Der Fear-&-Greed-Index steht bei 10 Punkten. Das ist Extreme Fear und damit genau die Zone, in der ich normalerweise aufmerksam werde. Nicht weil ich einen Crash erwarte, sondern weil viele Investoren bereits pessimistisch positioniert sind.

Noch wichtiger sind die Kreditmärkte:

  • HY-Spread: 2,75 %
  • BBB-Spread: 0,93 %

Beide Werte liegen weit entfernt von Stressniveaus. Ein HY-Spread über 5 % wäre ein ernstes Warnsignal. Davon sind wir aktuell meilenweit entfernt.

Smart-Money-/Dumb-Money-Daten liegen nicht vor. Deshalb kann ich daraus aktuell kein zusätzliches Signal ableiten.

6. Bitcoin

Bitcoin handelt bei rund 61.170 USD und liegt noch immer etwa 51 % unter seinem bisherigen Allzeithoch.

Die Dominanz liegt bei 55,9 %. Das spricht weiterhin für eine klassische Bitcoin-Phase des Zyklus. Kapital konzentriert sich eher auf BTC als auf spekulative Altcoins.

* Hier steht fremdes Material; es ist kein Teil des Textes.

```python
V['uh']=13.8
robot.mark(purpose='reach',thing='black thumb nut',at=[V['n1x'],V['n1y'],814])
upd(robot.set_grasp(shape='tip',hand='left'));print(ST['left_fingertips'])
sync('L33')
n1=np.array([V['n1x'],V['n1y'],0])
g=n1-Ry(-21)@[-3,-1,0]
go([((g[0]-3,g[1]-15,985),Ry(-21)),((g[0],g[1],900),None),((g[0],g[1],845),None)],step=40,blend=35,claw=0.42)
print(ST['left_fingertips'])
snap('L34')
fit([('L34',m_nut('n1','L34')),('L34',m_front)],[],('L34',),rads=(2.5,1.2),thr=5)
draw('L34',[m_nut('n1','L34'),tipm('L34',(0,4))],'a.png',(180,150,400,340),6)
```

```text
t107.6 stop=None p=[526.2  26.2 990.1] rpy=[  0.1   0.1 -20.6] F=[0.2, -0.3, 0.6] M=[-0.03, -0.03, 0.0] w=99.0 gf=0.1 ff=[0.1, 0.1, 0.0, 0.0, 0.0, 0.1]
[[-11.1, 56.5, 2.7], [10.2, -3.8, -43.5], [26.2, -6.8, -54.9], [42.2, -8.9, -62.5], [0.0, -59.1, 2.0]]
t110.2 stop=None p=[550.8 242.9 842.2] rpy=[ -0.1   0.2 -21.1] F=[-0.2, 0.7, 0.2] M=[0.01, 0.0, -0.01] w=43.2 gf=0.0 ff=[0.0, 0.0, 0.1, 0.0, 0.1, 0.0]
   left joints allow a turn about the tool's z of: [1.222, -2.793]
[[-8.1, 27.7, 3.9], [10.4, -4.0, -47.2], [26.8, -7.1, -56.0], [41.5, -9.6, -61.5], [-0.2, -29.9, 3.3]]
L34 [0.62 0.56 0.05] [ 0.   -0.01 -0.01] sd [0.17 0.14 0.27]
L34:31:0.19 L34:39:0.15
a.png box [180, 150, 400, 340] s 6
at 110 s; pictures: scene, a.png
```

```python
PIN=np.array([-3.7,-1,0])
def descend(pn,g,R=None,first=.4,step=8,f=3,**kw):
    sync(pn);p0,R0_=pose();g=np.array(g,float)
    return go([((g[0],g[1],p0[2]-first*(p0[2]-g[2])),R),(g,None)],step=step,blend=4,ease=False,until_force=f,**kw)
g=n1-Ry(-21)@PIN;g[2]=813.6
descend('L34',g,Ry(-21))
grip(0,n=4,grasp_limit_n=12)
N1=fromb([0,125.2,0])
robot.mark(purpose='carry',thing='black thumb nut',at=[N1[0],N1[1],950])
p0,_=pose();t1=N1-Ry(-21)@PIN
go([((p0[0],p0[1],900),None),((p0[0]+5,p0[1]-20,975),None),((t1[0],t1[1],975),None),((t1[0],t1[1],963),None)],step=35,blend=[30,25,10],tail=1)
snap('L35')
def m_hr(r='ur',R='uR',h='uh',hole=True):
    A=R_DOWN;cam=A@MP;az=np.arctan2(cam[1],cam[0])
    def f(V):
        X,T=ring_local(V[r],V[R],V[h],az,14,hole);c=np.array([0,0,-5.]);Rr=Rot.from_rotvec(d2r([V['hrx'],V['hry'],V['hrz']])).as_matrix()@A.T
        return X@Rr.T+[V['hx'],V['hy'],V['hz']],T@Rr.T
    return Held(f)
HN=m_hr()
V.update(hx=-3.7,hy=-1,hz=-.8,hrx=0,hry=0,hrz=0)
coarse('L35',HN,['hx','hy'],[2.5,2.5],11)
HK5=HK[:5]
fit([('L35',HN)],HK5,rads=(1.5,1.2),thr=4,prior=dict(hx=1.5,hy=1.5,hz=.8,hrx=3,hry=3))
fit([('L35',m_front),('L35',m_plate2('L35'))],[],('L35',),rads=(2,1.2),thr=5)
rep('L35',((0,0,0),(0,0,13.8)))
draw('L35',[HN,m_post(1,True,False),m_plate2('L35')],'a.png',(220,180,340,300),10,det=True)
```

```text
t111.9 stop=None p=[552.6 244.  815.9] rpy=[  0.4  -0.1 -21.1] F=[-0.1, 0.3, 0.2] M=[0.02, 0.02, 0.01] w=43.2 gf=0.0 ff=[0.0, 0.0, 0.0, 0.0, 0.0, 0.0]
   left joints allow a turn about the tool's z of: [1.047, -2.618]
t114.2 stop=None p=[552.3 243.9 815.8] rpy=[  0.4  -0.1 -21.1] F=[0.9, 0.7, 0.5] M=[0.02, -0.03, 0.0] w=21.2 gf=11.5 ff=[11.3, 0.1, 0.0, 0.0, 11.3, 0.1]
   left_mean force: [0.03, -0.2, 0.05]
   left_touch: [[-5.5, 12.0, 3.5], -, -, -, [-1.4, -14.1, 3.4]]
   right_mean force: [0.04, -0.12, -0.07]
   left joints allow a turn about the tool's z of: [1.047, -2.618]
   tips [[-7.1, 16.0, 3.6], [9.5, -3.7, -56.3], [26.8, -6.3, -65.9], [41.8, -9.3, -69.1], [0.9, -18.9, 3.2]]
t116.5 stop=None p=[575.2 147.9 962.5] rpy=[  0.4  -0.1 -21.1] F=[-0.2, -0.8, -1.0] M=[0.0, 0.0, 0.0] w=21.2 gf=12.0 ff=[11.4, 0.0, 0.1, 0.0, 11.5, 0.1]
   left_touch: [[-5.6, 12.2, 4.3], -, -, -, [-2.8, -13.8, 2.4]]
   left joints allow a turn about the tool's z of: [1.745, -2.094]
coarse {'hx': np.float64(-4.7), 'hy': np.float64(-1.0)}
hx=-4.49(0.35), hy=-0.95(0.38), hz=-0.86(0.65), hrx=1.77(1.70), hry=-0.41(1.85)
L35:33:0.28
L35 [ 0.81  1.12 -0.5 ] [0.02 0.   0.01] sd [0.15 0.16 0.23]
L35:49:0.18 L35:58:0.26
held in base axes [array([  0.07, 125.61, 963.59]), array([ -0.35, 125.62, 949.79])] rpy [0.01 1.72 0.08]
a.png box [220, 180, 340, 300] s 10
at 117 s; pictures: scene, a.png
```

Positiv sehe ich außerdem:

  • Marktkapitalisierung über 1,2 Billionen USD
  • 24h-Volumen von rund 32,6 Milliarden USD
  • Dominanz über 55 %

Für mich sieht das nicht nach einem ausgereiften Euphorie-Zyklus aus. Die Daten sprechen eher für einen Markt, der sich noch im Aufbau befindet.

7. Bären-Szenario

Das Bären-Szenario tritt ein, wenn…

  1. der HY-Spread nachhaltig über 5 % steigt und dort mehrere Wochen bleibt.
  2. die Sahm-Regel auf triggered = true springt und die Arbeitslosenquote Richtung 5 % oder höher läuft.
  3. der VIX dauerhaft über 35–40 notiert und nicht nur kurzfristig ausschlägt.
  4. der BBB-Spread deutlich über 2 % steigt und damit Stress auch im Investment-Grade-Bereich sichtbar wird.
  5. gleichzeitig Aktien fallen, Kreditspreads steigen und Bitcoin deutlich unter die aktuellen Zyklustiefs abrutscht.

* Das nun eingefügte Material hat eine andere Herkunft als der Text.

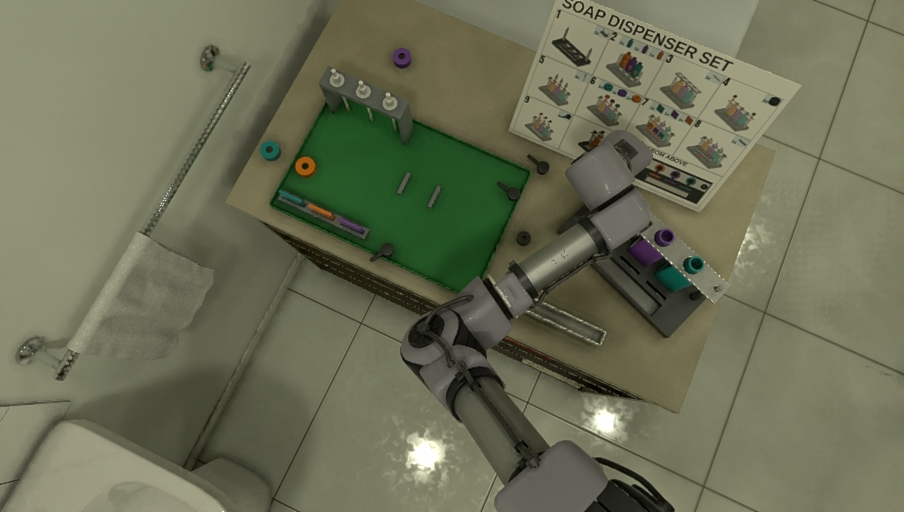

Wenn mehrere dieser Signale gleichzeitig auftreten, würde ich die These „Korrektur im Bullenmarkt“ verlassen und von einem echten Bärenmarkt-Risiko sprechen.

8. Chancen

Die größte Chance sehe ich momentan in der extrem negativen Stimmung.

Fear & Greed bei 10 Punkten ist historisch eher ein Kontraindikator als ein Verkaufssignal.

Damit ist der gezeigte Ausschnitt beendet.